A film centers on a massive ginkgo biloba tree on a German university campus, marked by a plaque dating it to at least 1832. Three separate stories unfold across different time periods but remain connected through the same place and shared themes. The central idea suggests plants might have forms of perception, communication, and even consciousness that humans have not fully grasped. The narrative includes a neurology lecturer studying how babies perceive the world through brain patterns, later shifting to research involving the tree during a COVID shutdown. Other timelines follow a woman admitted to study botany after misogynistic questioning and a student involved in radical politics and experiments with a geranium.

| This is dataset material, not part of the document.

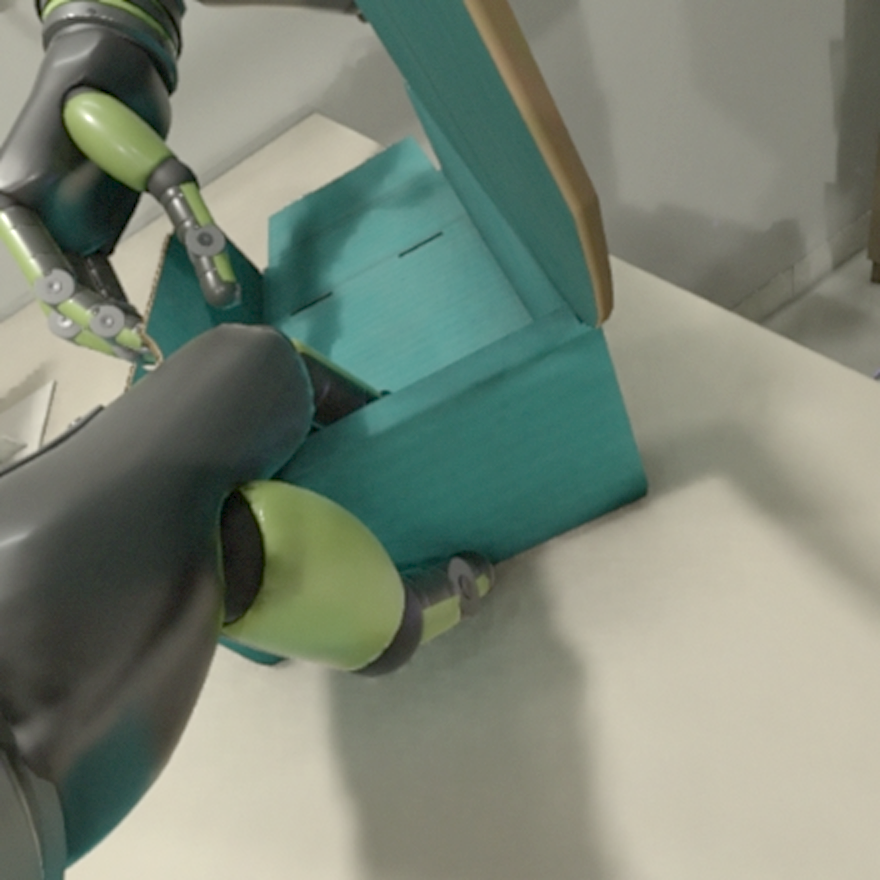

"Silent Friend centers on an enormous ginkgo biloba tree that has been growing on the campus of the University of Marburg in Germany since at least 1832, the date embossed on a plaque embedded in its trunk. Enyedi uses it as a fulcrum around which three separate stories wind, each separated by time but connected by place and theme. That theme, though ultimately ineffable, has to do with the idea or possibility that plants have aspects of perception, communication, and even consciousness that we have collectively barely begun to fathom."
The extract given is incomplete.